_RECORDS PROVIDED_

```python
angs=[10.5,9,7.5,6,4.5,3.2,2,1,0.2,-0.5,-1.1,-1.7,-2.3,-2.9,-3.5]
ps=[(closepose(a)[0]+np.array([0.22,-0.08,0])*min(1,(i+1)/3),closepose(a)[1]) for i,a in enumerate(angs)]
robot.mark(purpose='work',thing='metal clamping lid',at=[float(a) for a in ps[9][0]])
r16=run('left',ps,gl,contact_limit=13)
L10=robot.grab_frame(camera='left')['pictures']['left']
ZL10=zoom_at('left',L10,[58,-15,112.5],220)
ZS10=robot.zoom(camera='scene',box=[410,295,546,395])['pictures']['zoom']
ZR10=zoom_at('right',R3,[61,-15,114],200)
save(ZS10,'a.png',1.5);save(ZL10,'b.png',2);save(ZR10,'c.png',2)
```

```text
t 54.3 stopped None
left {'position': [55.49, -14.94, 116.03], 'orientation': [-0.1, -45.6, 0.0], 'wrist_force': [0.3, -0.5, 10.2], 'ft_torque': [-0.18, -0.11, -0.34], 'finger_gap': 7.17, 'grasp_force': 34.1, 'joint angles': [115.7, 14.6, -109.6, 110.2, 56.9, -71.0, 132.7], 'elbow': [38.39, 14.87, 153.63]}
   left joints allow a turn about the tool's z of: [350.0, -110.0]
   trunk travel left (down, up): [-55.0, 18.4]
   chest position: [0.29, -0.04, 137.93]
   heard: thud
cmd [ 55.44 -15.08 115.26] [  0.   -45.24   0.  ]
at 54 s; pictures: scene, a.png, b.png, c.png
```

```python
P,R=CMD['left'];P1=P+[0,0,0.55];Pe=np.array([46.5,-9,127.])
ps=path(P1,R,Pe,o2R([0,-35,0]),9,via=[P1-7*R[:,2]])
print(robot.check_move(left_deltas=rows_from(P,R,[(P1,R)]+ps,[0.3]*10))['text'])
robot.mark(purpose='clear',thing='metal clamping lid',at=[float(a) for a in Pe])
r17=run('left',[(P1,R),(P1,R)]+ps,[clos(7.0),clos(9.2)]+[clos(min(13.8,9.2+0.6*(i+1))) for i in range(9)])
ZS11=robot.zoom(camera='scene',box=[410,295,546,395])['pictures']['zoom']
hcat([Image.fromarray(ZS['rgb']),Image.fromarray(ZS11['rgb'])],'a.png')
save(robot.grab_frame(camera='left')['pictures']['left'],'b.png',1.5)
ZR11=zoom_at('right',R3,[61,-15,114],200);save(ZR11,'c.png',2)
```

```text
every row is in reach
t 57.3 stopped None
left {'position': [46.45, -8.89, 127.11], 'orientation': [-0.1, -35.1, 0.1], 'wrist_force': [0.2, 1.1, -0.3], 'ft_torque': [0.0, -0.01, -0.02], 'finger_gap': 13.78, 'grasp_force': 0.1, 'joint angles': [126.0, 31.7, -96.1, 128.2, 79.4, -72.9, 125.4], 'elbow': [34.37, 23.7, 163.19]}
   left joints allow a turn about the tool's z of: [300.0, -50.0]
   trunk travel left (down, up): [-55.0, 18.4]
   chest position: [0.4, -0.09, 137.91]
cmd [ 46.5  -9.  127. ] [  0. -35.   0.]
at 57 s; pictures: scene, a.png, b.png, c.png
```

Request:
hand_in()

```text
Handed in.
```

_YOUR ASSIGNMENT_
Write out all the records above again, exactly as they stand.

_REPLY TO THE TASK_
```python
angs=[10.5,9,7.5,6,4.5,3.2,2,1,0.2,-0.5,-1.1,-1.7,-2.3,-2.9,-3.5]
ps=[(closepose(a)[0]+np.array([0.22,-0.08,0])*min(1,(i+1)/3),closepose(a)[1]) for i,a in enumerate(angs)]
robot.mark(purpose='work',thing='metal clamping lid',at=[float(a) for a in ps[9][0]])
r16=run('left',ps,gl,contact_limit=13)
L10=robot.grab_frame(camera='left')['pictures']['left']
ZL10=zoom_at('left',L10,[58,-15,112.5],220)
ZS10=robot.zoom(camera='scene',box=[410,295,546,395])['pictures']['zoom']
ZR10=zoom_at('right',R3,[61,-15,114],200)
save(ZS10,'a.png',1.5);save(ZL10,'b.png',2);save(ZR10,'c.png',2)
```

```text
t 54.3 stopped None
left {'position': [55.49, -14.94, 116.03], 'orientation': [-0.1, -45.6, 0.0], 'wrist_force': [0.3, -0.5, 10.2], 'ft_torque': [-0.18, -0.11, -0.34], 'finger_gap': 7.17, 'grasp_force': 34.1, 'joint angles': [115.7, 14.6, -109.6, 110.2, 56.9, -71.0, 132.7], 'elbow': [38.39, 14.87, 153.63]}
   left joints allow a turn about the tool's z of: [350.0, -110.0]
   trunk travel left (down, up): [-55.0, 18.4]
   chest position: [0.29, -0.04, 137.93]
   heard: thud
cmd [ 55.44 -15.08 115.26] [  0.   -45.24   0.  ]
at 54 s; pictures: scene, a.png, b.png, c.png
```

```python
P,R=CMD['left'];P1=P+[0,0,0.55];Pe=np.array([46.5,-9,127.])
ps=path(P1,R,Pe,o2R([0,-35,0]),9,via=[P1-7*R[:,2]])
print(robot.check_move(left_deltas=rows_from(P,R,[(P1,R)]+ps,[0.3]*10))['text'])
robot.mark(purpose='clear',thing='metal clamping lid',at=[float(a) for a in Pe])
r17=run('left',[(P1,R),(P1,R)]+ps,[clos(7.0),clos(9.2)]+[clos(min(13.8,9.2+0.6*(i+1))) for i in range(9)])
ZS11=robot.zoom(camera='scene',box=[410,295,546,395])['pictures']['zoom']
hcat([Image.fromarray(ZS['rgb']),Image.fromarray(ZS11['rgb'])],'a.png')
save(robot.grab_frame(camera='left')['pictures']['left'],'b.png',1.5)
ZR11=zoom_at('right',R3,[61,-15,114],200);save(ZR11,'c.png',2)
```

```text
every row is in reach
t 57.3 stopped None
left {'position': [46.45, -8.89, 127.11], 'orientation': [-0.1, -35.1, 0.1], 'wrist_force': [0.2, 1.1, -0.3], 'ft_torque': [0.0, -0.01, -0.02], 'finger_gap': 13.78, 'grasp_force': 0.1, 'joint angles': [126.0, 31.7, -96.1, 128.2, 79.4, -72.9, 125.4], 'elbow': [34.37, 23.7, 163.19]}
   left joints allow a turn about the tool's z of: [300.0, -50.0]
   trunk travel left (down, up): [-55.0, 18.4]
   chest position: [0.4, -0.09, 137.91]
cmd [ 46.5  -9.  127. ] [  0. -35.   0.]
at 57 s; pictures: scene, a.png, b.png, c.png
```

Request:
hand_in()

```text
Handed in.
```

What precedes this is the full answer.